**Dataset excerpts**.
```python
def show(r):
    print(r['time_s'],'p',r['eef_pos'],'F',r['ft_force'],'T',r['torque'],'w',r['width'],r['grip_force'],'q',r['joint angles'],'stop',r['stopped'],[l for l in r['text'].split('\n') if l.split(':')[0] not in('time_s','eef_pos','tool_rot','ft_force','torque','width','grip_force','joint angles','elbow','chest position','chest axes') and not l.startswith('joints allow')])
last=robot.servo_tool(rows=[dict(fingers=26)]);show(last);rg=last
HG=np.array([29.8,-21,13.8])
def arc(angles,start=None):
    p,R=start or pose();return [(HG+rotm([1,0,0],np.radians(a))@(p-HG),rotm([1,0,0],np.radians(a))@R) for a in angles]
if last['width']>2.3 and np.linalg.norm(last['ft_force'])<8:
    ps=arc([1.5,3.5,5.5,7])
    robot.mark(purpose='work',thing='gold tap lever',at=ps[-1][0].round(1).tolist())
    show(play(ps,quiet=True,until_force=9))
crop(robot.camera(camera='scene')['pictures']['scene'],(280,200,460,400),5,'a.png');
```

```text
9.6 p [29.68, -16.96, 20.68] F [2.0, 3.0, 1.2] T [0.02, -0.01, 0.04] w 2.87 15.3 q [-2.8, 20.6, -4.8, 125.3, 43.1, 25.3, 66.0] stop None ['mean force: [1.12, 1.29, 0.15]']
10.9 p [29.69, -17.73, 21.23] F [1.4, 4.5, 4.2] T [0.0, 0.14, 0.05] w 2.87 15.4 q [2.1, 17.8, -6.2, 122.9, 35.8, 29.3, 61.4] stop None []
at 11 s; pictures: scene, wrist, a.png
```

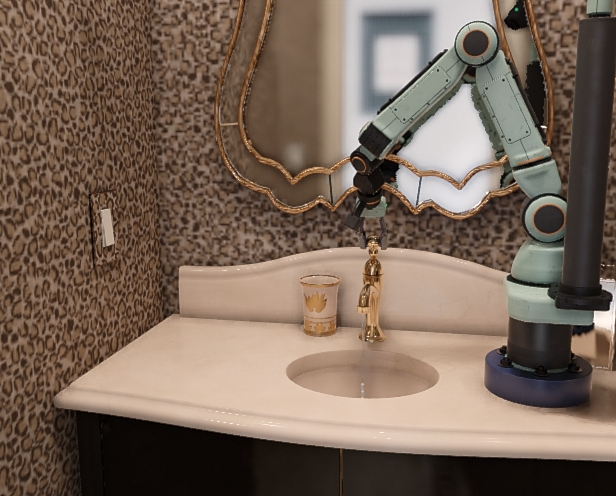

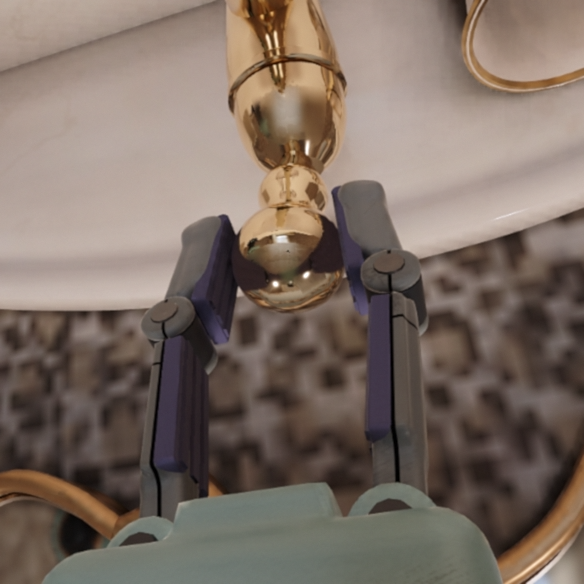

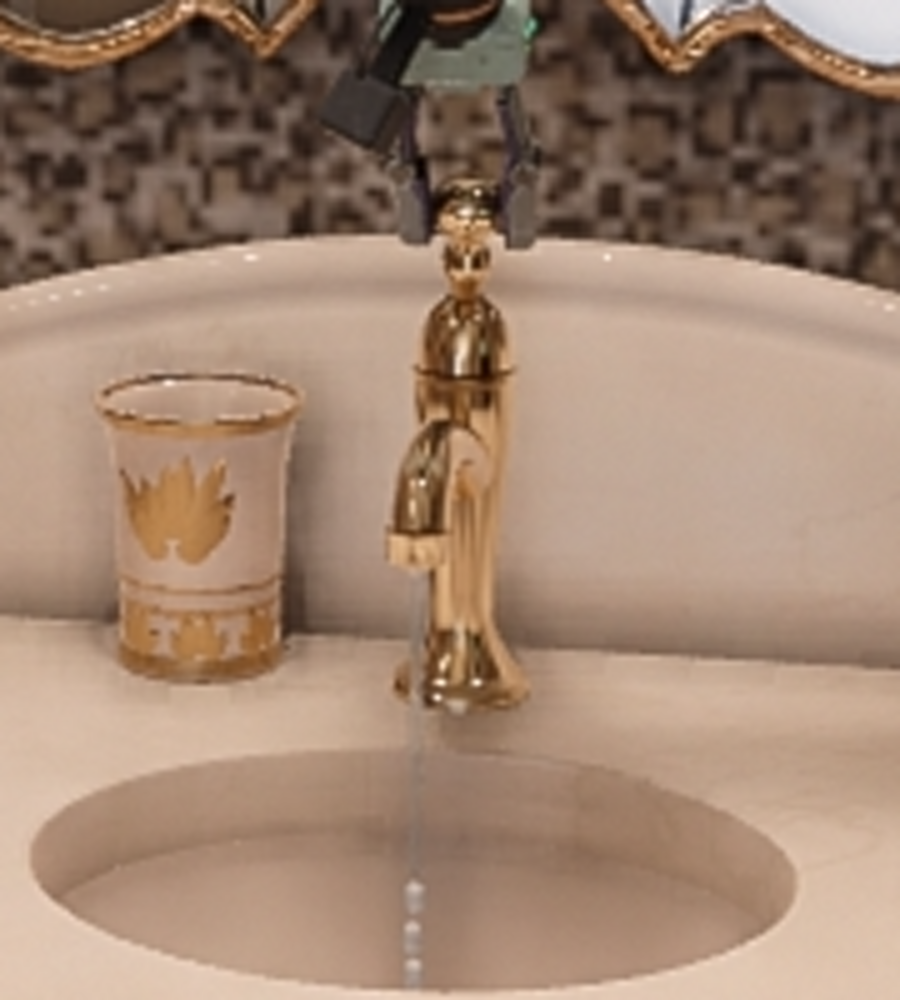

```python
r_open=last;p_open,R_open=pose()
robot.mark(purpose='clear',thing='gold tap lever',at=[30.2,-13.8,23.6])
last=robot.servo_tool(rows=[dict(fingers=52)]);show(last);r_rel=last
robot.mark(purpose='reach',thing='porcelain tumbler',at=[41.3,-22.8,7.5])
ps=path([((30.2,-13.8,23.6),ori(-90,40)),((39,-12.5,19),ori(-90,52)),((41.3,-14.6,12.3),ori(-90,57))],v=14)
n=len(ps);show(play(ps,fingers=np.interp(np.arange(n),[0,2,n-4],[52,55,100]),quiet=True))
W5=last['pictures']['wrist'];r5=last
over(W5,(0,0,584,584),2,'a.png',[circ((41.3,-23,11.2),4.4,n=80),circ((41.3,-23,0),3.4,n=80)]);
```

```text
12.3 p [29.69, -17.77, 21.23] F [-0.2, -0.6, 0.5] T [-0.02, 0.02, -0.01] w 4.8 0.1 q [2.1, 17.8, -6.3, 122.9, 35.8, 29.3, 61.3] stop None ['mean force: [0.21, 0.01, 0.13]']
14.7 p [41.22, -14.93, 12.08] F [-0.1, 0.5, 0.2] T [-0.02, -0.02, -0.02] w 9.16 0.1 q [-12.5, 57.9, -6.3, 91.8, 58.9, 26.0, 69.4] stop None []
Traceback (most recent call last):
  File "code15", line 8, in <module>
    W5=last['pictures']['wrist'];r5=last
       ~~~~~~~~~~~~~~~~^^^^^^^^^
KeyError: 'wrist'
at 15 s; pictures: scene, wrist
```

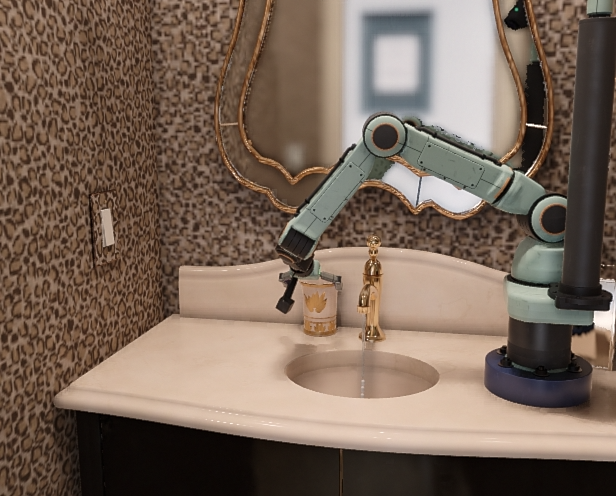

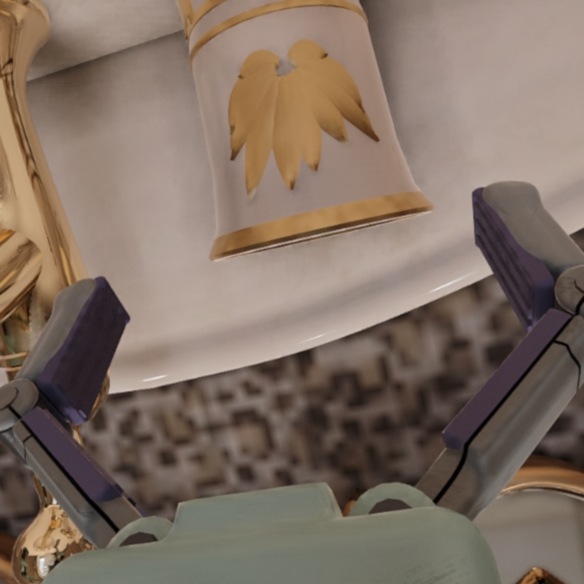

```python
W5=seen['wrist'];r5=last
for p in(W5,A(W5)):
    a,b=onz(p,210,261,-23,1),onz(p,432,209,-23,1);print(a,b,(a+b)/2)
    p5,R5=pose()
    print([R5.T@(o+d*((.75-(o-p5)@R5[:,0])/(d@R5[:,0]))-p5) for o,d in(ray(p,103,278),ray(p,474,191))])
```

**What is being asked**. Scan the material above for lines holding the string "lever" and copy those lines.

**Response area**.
    robot.mark(purpose='work',thing='gold tap lever',at=ps[-1][0].round(1).tolist())
robot.mark(purpose='clear',thing='gold tap lever',at=[30.2,-13.8,23.6])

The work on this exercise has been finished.